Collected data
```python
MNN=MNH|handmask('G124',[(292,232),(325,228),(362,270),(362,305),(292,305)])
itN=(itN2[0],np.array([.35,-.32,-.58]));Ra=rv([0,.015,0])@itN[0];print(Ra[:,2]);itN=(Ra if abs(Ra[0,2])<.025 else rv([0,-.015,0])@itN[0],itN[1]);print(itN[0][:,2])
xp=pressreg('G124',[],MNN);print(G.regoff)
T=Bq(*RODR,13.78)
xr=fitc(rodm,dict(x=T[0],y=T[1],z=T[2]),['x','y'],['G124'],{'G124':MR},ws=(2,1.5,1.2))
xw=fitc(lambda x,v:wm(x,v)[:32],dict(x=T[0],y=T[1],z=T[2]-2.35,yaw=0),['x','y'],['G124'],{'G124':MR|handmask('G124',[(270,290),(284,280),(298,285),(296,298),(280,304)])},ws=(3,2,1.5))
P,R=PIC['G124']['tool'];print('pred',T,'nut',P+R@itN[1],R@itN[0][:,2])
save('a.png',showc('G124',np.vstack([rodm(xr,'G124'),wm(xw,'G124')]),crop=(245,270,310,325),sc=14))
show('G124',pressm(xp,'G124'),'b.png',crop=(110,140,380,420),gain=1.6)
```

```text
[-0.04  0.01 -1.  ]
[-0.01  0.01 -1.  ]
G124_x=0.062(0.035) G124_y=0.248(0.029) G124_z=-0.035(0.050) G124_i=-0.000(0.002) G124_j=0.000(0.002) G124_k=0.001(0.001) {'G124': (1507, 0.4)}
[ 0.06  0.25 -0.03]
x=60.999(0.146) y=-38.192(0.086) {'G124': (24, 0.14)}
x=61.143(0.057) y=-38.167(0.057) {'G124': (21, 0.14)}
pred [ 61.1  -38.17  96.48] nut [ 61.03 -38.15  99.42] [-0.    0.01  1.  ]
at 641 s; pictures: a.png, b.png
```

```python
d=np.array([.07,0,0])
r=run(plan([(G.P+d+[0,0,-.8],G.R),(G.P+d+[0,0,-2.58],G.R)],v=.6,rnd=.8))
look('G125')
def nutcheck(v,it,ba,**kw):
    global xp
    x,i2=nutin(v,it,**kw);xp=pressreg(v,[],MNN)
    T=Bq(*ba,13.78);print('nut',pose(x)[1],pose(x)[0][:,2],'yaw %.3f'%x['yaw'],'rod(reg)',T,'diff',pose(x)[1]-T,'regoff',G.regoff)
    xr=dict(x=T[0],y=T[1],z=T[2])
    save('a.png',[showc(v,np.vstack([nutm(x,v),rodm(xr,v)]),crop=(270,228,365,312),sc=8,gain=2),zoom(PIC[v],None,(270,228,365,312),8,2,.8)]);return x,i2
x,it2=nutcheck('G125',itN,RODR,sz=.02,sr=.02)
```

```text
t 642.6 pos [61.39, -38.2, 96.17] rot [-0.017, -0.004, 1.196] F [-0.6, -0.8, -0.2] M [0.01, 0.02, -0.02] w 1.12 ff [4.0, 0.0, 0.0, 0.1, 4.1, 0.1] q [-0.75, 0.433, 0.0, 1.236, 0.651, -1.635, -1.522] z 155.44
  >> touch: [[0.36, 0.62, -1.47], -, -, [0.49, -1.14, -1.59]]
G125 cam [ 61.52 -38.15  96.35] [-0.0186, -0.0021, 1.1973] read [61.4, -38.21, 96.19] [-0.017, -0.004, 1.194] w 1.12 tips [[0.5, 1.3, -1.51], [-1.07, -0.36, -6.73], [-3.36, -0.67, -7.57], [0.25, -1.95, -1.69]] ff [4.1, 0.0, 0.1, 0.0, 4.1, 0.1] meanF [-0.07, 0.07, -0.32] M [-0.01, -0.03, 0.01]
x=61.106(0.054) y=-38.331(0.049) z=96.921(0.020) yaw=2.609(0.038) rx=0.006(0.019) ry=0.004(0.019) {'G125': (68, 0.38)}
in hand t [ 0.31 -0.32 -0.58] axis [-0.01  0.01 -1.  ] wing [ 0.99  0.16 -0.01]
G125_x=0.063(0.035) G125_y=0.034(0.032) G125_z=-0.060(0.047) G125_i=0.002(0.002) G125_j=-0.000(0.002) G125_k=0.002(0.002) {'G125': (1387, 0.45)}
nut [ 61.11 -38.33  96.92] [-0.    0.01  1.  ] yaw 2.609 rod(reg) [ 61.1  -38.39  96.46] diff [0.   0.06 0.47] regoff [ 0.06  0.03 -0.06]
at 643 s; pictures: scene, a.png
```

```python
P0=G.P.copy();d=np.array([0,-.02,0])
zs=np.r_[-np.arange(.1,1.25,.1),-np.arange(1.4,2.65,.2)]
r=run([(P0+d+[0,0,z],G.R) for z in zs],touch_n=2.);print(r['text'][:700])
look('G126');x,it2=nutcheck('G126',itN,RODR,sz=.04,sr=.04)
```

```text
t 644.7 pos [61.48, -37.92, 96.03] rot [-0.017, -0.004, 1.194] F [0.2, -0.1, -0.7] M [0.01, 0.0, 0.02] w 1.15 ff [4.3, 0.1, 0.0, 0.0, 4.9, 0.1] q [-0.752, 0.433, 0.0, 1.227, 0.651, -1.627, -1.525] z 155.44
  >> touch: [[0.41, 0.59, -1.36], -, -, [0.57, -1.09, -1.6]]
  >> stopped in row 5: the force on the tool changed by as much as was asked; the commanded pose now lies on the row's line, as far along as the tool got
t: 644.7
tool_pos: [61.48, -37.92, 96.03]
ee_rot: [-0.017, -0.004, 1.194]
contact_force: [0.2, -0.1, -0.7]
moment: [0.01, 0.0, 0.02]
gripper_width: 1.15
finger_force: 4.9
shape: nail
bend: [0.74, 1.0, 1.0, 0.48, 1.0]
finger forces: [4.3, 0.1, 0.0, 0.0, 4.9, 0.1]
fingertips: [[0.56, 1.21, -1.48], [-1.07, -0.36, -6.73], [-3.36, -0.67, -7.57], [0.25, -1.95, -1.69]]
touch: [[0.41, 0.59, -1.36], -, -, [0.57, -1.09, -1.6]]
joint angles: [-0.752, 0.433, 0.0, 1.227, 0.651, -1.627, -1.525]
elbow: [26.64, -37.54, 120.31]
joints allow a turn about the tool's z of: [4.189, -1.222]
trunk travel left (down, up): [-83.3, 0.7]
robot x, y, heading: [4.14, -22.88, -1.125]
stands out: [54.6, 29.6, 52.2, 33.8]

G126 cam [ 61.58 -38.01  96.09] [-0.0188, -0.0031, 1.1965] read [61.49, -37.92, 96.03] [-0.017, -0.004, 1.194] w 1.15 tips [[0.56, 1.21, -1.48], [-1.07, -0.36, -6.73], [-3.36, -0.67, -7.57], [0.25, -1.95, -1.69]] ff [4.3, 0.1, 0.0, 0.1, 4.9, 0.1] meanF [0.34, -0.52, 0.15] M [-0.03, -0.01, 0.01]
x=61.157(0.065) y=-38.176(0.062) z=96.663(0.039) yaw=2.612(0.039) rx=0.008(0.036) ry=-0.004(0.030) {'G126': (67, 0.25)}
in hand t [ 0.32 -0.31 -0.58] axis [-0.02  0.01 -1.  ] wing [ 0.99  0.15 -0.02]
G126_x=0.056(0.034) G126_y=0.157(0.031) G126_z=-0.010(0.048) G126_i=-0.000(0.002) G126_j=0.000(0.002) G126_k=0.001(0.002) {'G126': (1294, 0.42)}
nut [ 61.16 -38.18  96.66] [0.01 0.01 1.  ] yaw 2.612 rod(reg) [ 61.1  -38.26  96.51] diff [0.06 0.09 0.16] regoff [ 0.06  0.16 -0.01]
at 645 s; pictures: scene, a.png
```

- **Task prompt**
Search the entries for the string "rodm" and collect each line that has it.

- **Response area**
xr=fitc(rodm,dict(x=T[0],y=T[1],z=T[2]),['x','y'],['G124'],{'G124':MR},ws=(2,1.5,1.2))
save('a.png',showc('G124',np.vstack([rodm(xr,'G124'),wm(xw,'G124')]),crop=(245,270,310,325),sc=14))
    save('a.png',[showc(v,np.vstack([nutm(x,v),rodm(xr,v)]),crop=(270,228,365,312),sc=8,gain=2),zoom(PIC[v],None,(270,228,365,312),8,2,.8)]);return x,i2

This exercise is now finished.